Жалкая горстка беглецов, уцелевших от некогда большого города, оказавшись в тисках меж пожаром и неприятелем, видя впереди рабство, а позади - неминуемую смерть и истошно вопя от ужаса, врассыпную пустились наутек. Иным удалось-таки спастись от турок, но в ущельях их уже поджидали горцы, слетевшиеся на запах легкой добычи, и пробиться удалось лишь тем, кто держался кучей.
Ужас порой придает человеку невиданные силы: некоторые матери с младенцами на руках за один день пешком добрались до Арты, проделав тридцать миль. Женщины, застигнутые во время бегства родовыми муками, помирали в лесных дебрях, дав жизнь младенцам, которым не надолго суждено было пережить матерей без их заботы и ухода. Одни юные девушки старались изуродовать себя и нещадно резали себе лица, другие попрятались по пещерам, где и умерли от ужаса и голода.
Охмелев от распутства и грабежа, албанцы не пожелали возвращаться в замок и устремились на родину, мечтая пожить наконец припеваючи за счет награбленного. Но дорогой на них нападали крестьяне, алчущие отбить добычу, и жители Янины, нашедшие приют в деревнях. Тропы и ущелья были усыпаны трупами, придорожные деревья превратились в виселицы. Палачи не надолго переживали свои жертвы.

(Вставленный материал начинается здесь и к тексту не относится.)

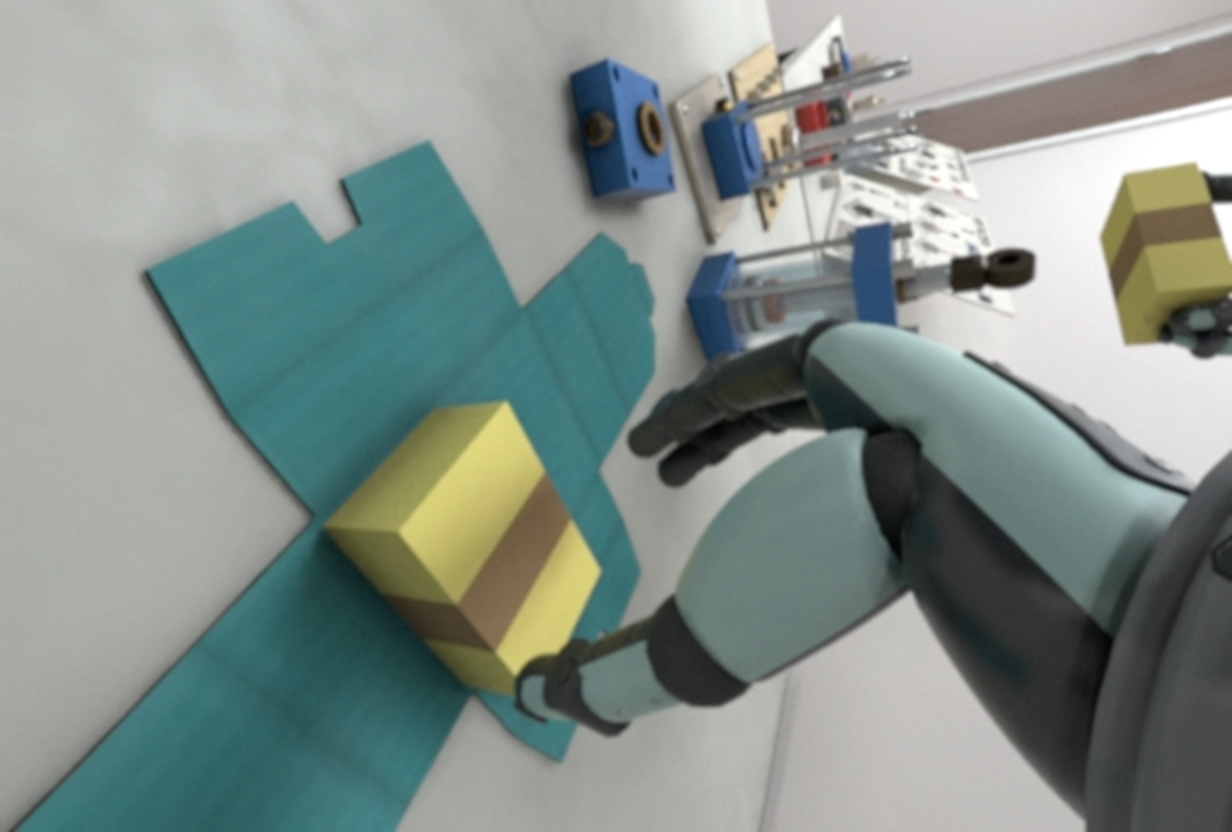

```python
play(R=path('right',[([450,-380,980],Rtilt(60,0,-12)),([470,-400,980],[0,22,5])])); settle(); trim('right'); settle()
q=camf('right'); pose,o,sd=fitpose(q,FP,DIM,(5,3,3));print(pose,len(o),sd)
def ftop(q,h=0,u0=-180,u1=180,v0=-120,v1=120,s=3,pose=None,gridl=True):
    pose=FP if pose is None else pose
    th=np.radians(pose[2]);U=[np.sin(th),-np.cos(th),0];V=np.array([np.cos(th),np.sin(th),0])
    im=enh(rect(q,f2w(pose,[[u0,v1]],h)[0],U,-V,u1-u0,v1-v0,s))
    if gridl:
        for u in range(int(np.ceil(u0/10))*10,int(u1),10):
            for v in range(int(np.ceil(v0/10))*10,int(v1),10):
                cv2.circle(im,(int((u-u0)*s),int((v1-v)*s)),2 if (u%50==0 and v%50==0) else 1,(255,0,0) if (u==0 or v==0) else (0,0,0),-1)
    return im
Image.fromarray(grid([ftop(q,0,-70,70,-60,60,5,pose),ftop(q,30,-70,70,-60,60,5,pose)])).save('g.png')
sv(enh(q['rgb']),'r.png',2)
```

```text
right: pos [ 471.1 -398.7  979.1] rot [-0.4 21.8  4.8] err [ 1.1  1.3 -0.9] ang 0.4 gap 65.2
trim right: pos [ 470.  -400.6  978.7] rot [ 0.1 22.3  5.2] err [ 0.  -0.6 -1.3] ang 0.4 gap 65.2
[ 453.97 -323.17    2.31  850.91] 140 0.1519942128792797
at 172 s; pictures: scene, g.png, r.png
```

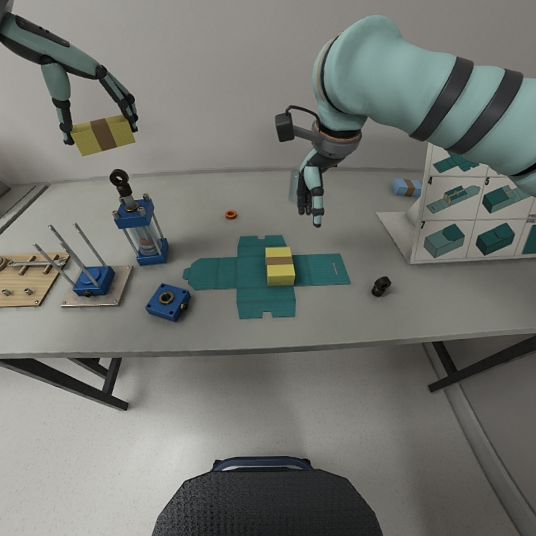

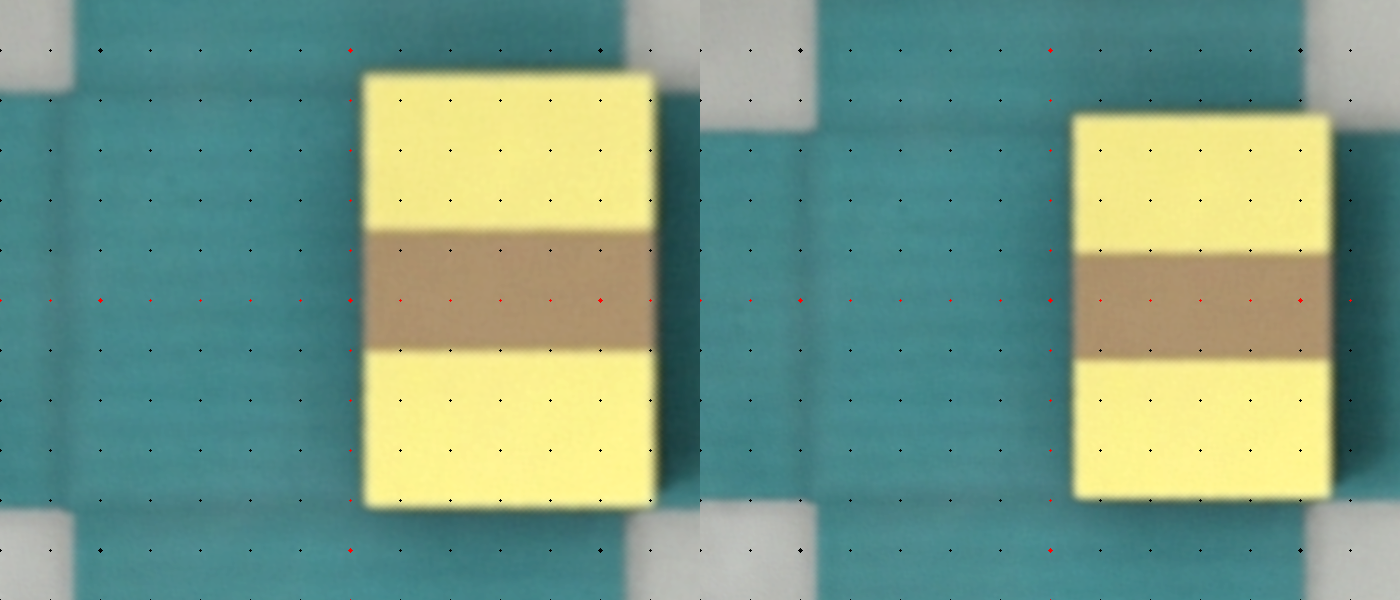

Развалины Янины еще дымились, когда 19 мая в город вступил Пашо-бей. Разбив шатер вне досягаемости крепостных пушек, он вывесил над ним бунчуки, знаки своего высокого положения, предварительно огласив фирман, присваивающий ему титул паши Янинского и Дельвинского. Со своей башни Али слышал, как турки выкрикивали приветствия его бывшему слуге Пашо-бею, именуя его вали
[45]
Эпира и гази, или победоносным. После этой церемонии кади прочел утвержденный муфтием фирман, объявлявший Али Тепелени Вели-заде отстранение от должности и отлучение от истинной веры, призывая всех магометан не произносить впредь его имени без приставки Кара (черный), означающей, что человек этот исторгнут из числа суннитов или правоверных. Марабут, воинствующий мусульманский монах, бросил затем камень в сторону замка и возгласил проклятие Черному Али, которое и было подхвачено всей турецкой армией, закончившей эту ритуальную анафему возгласами: "Да здравствует султан! Да будет так!"